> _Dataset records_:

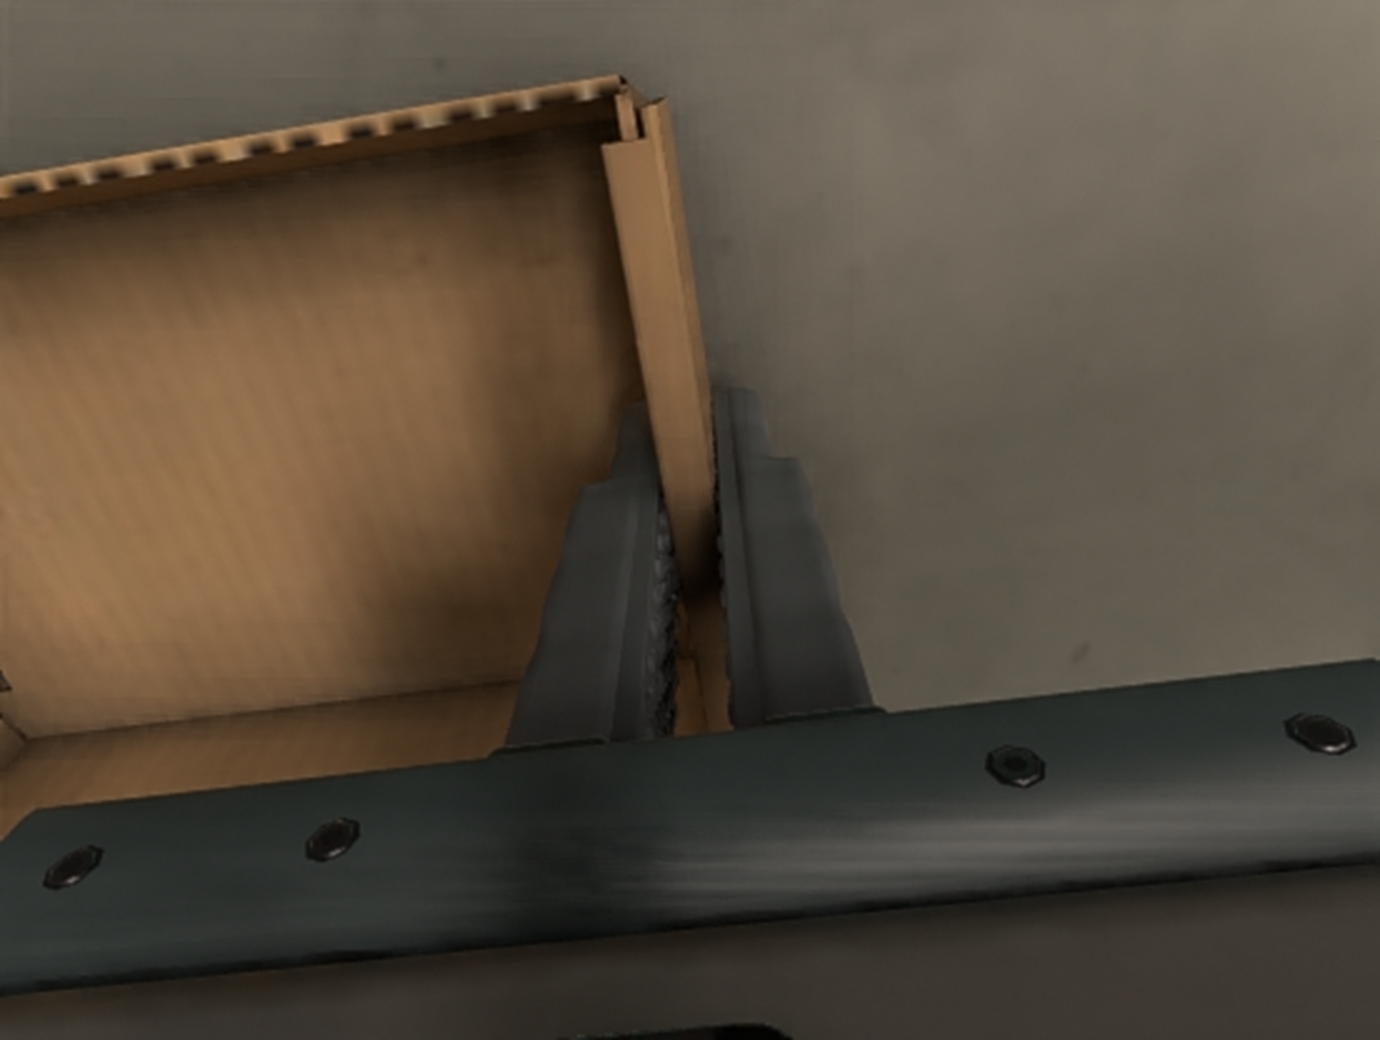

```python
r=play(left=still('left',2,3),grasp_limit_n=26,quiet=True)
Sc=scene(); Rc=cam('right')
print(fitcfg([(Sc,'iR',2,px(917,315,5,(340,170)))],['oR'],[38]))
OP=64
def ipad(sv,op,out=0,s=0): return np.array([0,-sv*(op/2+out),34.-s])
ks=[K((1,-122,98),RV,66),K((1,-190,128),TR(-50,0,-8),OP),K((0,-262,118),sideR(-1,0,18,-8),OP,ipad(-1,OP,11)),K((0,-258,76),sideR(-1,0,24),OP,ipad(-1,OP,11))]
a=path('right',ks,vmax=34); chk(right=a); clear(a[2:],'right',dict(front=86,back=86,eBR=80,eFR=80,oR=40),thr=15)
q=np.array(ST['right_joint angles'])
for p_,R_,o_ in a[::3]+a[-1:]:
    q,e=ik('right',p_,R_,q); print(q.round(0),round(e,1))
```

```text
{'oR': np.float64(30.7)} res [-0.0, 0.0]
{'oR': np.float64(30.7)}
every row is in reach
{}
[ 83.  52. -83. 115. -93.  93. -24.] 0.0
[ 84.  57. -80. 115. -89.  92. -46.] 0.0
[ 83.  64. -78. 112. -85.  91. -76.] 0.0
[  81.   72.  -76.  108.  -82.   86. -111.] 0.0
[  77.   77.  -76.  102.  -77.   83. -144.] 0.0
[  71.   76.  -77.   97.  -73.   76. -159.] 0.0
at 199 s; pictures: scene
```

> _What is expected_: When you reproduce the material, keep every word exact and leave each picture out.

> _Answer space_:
```python
r=play(left=still('left',2,3),grasp_limit_n=26,quiet=True)
Sc=scene(); Rc=cam('right')
print(fitcfg([(Sc,'iR',2,px(917,315,5,(340,170)))],['oR'],[38]))
OP=64
def ipad(sv,op,out=0,s=0): return np.array([0,-sv*(op/2+out),34.-s])
ks=[K((1,-122,98),RV,66),K((1,-190,128),TR(-50,0,-8),OP),K((0,-262,118),sideR(-1,0,18,-8),OP,ipad(-1,OP,11)),K((0,-258,76),sideR(-1,0,24),OP,ipad(-1,OP,11))]
a=path('right',ks,vmax=34); chk(right=a); clear(a[2:],'right',dict(front=86,back=86,eBR=80,eFR=80,oR=40),thr=15)
q=np.array(ST['right_joint angles'])
for p_,R_,o_ in a[::3]+a[-1:]:
    q,e=ik('right',p_,R_,q); print(q.round(0),round(e,1))
```

```text
{'oR': np.float64(30.7)} res [-0.0, 0.0]
{'oR': np.float64(30.7)}
every row is in reach
{}
[ 83.  52. -83. 115. -93.  93. -24.] 0.0
[ 84.  57. -80. 115. -89.  92. -46.] 0.0
[ 83.  64. -78. 112. -85.  91. -76.] 0.0
[  81.   72.  -76.  108.  -82.   86. -111.] 0.0
[  77.   77.  -76.  102.  -77.   83. -144.] 0.0
[  71.   76.  -77.   97.  -73.   76. -159.] 0.0
at 199 s; pictures: scene
```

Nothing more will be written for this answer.